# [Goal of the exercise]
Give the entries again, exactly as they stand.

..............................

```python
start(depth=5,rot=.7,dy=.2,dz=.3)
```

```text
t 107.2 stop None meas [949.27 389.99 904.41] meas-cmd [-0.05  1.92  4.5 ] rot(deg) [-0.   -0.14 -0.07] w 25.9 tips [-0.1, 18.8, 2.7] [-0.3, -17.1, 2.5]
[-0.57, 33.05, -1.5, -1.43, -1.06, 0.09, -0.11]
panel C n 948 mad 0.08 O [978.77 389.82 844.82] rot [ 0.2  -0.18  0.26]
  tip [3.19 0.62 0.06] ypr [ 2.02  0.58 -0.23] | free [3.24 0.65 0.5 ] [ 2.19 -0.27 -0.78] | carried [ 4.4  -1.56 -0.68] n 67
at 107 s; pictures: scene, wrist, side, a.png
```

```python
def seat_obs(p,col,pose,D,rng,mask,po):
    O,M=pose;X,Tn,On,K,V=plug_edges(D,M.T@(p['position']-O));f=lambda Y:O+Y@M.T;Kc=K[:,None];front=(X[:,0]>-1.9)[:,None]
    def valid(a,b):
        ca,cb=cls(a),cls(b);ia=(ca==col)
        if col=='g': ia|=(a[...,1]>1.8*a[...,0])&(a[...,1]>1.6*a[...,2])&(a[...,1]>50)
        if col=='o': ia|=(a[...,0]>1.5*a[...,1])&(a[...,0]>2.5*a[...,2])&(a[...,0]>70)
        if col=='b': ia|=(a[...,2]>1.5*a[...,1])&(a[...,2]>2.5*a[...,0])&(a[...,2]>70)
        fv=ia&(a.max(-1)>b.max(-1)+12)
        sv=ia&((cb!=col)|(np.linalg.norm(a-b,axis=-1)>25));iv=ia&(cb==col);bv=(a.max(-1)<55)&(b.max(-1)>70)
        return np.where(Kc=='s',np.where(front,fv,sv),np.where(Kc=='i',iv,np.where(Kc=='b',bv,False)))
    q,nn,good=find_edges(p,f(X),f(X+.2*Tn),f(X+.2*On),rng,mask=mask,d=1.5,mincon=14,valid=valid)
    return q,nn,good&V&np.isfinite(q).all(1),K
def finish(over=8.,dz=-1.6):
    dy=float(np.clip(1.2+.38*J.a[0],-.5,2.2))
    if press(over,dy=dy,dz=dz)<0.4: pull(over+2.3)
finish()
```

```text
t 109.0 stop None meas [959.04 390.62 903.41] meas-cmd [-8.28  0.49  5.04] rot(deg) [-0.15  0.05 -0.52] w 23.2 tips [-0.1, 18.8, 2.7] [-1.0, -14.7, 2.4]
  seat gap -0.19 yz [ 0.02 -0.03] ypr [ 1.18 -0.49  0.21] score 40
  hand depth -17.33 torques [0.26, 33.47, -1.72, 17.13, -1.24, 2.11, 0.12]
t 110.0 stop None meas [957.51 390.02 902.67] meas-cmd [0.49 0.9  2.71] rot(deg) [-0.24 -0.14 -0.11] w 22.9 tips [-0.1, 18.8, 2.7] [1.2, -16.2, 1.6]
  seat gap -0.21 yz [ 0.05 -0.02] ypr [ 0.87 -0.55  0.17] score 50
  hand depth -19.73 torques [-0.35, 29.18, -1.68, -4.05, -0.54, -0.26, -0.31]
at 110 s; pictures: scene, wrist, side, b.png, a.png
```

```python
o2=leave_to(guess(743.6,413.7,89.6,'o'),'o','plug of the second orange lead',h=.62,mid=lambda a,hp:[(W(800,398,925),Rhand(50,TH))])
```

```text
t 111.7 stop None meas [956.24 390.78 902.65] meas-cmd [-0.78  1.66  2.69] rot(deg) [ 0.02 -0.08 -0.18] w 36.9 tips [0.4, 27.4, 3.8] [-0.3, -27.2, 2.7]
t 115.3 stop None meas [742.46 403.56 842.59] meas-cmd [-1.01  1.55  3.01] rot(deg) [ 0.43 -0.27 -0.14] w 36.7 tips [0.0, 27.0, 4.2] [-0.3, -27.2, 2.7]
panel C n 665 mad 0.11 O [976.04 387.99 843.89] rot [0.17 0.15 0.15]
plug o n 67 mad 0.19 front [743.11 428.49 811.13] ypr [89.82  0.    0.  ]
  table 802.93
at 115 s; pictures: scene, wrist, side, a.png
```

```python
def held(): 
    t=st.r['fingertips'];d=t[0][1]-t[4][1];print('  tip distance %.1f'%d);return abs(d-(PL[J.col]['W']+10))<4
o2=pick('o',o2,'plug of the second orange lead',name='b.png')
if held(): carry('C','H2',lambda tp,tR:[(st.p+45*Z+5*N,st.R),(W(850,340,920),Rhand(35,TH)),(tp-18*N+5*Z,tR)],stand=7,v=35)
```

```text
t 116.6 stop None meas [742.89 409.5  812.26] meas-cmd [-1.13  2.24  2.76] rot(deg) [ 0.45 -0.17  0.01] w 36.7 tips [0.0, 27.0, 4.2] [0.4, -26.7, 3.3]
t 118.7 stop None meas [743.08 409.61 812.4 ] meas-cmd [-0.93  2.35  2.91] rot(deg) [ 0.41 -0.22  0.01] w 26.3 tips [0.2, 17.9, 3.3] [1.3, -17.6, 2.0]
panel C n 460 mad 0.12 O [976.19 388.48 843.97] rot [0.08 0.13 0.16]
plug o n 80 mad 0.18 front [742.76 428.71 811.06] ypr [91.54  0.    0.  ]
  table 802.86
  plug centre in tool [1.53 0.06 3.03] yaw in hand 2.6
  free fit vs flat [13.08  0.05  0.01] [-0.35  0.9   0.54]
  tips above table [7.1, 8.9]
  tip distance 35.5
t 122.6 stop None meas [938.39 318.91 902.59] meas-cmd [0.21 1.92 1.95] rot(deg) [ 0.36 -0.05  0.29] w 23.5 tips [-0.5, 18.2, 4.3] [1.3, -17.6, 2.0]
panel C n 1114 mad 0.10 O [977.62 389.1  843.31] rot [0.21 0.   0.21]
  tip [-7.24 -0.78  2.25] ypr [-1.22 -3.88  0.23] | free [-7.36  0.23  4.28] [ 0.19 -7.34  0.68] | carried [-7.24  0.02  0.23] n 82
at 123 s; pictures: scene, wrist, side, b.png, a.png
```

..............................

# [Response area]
```python
start(depth=5,rot=.7,dy=.2,dz=.3)
```

```text
t 107.2 stop None meas [949.27 389.99 904.41] meas-cmd [-0.05  1.92  4.5 ] rot(deg) [-0.   -0.14 -0.07] w 25.9 tips [-0.1, 18.8, 2.7] [-0.3, -17.1, 2.5]
[-0.57, 33.05, -1.5, -1.43, -1.06, 0.09, -0.11]
panel C n 948 mad 0.08 O [978.77 389.82 844.82] rot [ 0.2  -0.18  0.26]
  tip [3.19 0.62 0.06] ypr [ 2.02  0.58 -0.23] | free [3.24 0.65 0.5 ] [ 2.19 -0.27 -0.78] | carried [ 4.4  -1.56 -0.68] n 67
at 107 s; pictures: scene, wrist, side, a.png
```

```python
def seat_obs(p,col,pose,D,rng,mask,po):
    O,M=pose;X,Tn,On,K,V=plug_edges(D,M.T@(p['position']-O));f=lambda Y:O+Y@M.T;Kc=K[:,None];front=(X[:,0]>-1.9)[:,None]
    def valid(a,b):
        ca,cb=cls(a),cls(b);ia=(ca==col)
        if col=='g': ia|=(a[...,1]>1.8*a[...,0])&(a[...,1]>1.6*a[...,2])&(a[...,1]>50)
        if col=='o': ia|=(a[...,0]>1.5*a[...,1])&(a[...,0]>2.5*a[...,2])&(a[...,0]>70)
        if col=='b': ia|=(a[...,2]>1.5*a[...,1])&(a[...,2]>2.5*a[...,0])&(a[...,2]>70)
        fv=ia&(a.max(-1)>b.max(-1)+12)
        sv=ia&((cb!=col)|(np.linalg.norm(a-b,axis=-1)>25));iv=ia&(cb==col);bv=(a.max(-1)<55)&(b.max(-1)>70)
        return np.where(Kc=='s',np.where(front,fv,sv),np.where(Kc=='i',iv,np.where(Kc=='b',bv,False)))
    q,nn,good=find_edges(p,f(X),f(X+.2*Tn),f(X+.2*On),rng,mask=mask,d=1.5,mincon=14,valid=valid)
    return q,nn,good&V&np.isfinite(q).all(1),K
def finish(over=8.,dz=-1.6):
    dy=float(np.clip(1.2+.38*J.a[0],-.5,2.2))
    if press(over,dy=dy,dz=dz)<0.4: pull(over+2.3)
finish()
```

```text
t 109.0 stop None meas [959.04 390.62 903.41] meas-cmd [-8.28  0.49  5.04] rot(deg) [-0.15  0.05 -0.52] w 23.2 tips [-0.1, 18.8, 2.7] [-1.0, -14.7, 2.4]
  seat gap -0.19 yz [ 0.02 -0.03] ypr [ 1.18 -0.49  0.21] score 40
  hand depth -17.33 torques [0.26, 33.47, -1.72, 17.13, -1.24, 2.11, 0.12]
t 110.0 stop None meas [957.51 390.02 902.67] meas-cmd [0.49 0.9  2.71] rot(deg) [-0.24 -0.14 -0.11] w 22.9 tips [-0.1, 18.8, 2.7] [1.2, -16.2, 1.6]
  seat gap -0.21 yz [ 0.05 -0.02] ypr [ 0.87 -0.55  0.17] score 50
  hand depth -19.73 torques [-0.35, 29.18, -1.68, -4.05, -0.54, -0.26, -0.31]
at 110 s; pictures: scene, wrist, side, b.png, a.png
```

```python
o2=leave_to(guess(743.6,413.7,89.6,'o'),'o','plug of the second orange lead',h=.62,mid=lambda a,hp:[(W(800,398,925),Rhand(50,TH))])
```

```text
t 111.7 stop None meas [956.24 390.78 902.65] meas-cmd [-0.78  1.66  2.69] rot(deg) [ 0.02 -0.08 -0.18] w 36.9 tips [0.4, 27.4, 3.8] [-0.3, -27.2, 2.7]
t 115.3 stop None meas [742.46 403.56 842.59] meas-cmd [-1.01  1.55  3.01] rot(deg) [ 0.43 -0.27 -0.14] w 36.7 tips [0.0, 27.0, 4.2] [-0.3, -27.2, 2.7]
panel C n 665 mad 0.11 O [976.04 387.99 843.89] rot [0.17 0.15 0.15]
plug o n 67 mad 0.19 front [743.11 428.49 811.13] ypr [89.82  0.    0.  ]
  table 802.93
at 115 s; pictures: scene, wrist, side, a.png
```

```python
def held(): 
    t=st.r['fingertips'];d=t[0][1]-t[4][1];print('  tip distance %.1f'%d);return abs(d-(PL[J.col]['W']+10))<4
o2=pick('o',o2,'plug of the second orange lead',name='b.png')
if held(): carry('C','H2',lambda tp,tR:[(st.p+45*Z+5*N,st.R),(W(850,340,920),Rhand(35,TH)),(tp-18*N+5*Z,tR)],stand=7,v=35)
```

```text
t 116.6 stop None meas [742.89 409.5  812.26] meas-cmd [-1.13  2.24  2.76] rot(deg) [ 0.45 -0.17  0.01] w 36.7 tips [0.0, 27.0, 4.2] [0.4, -26.7, 3.3]
t 118.7 stop None meas [743.08 409.61 812.4 ] meas-cmd [-0.93  2.35  2.91] rot(deg) [ 0.41 -0.22  0.01] w 26.3 tips [0.2, 17.9, 3.3] [1.3, -17.6, 2.0]
panel C n 460 mad 0.12 O [976.19 388.48 843.97] rot [0.08 0.13 0.16]
plug o n 80 mad 0.18 front [742.76 428.71 811.06] ypr [91.54  0.    0.  ]
  table 802.86
  plug centre in tool [1.53 0.06 3.03] yaw in hand 2.6
  free fit vs flat [13.08  0.05  0.01] [-0.35  0.9   0.54]
  tips above table [7.1, 8.9]
  tip distance 35.5
t 122.6 stop None meas [938.39 318.91 902.59] meas-cmd [0.21 1.92 1.95] rot(deg) [ 0.36 -0.05  0.29] w 23.5 tips [-0.5, 18.2, 4.3] [1.3, -17.6, 2.0]
panel C n 1114 mad 0.10 O [977.62 389.1  843.31] rot [0.21 0.   0.21]
  tip [-7.24 -0.78  2.25] ypr [-1.22 -3.88  0.23] | free [-7.36  0.23  4.28] [ 0.19 -7.34  0.68] | carried [-7.24  0.02  0.23] n 82
at 123 s; pictures: scene, wrist, side, b.png, a.png
```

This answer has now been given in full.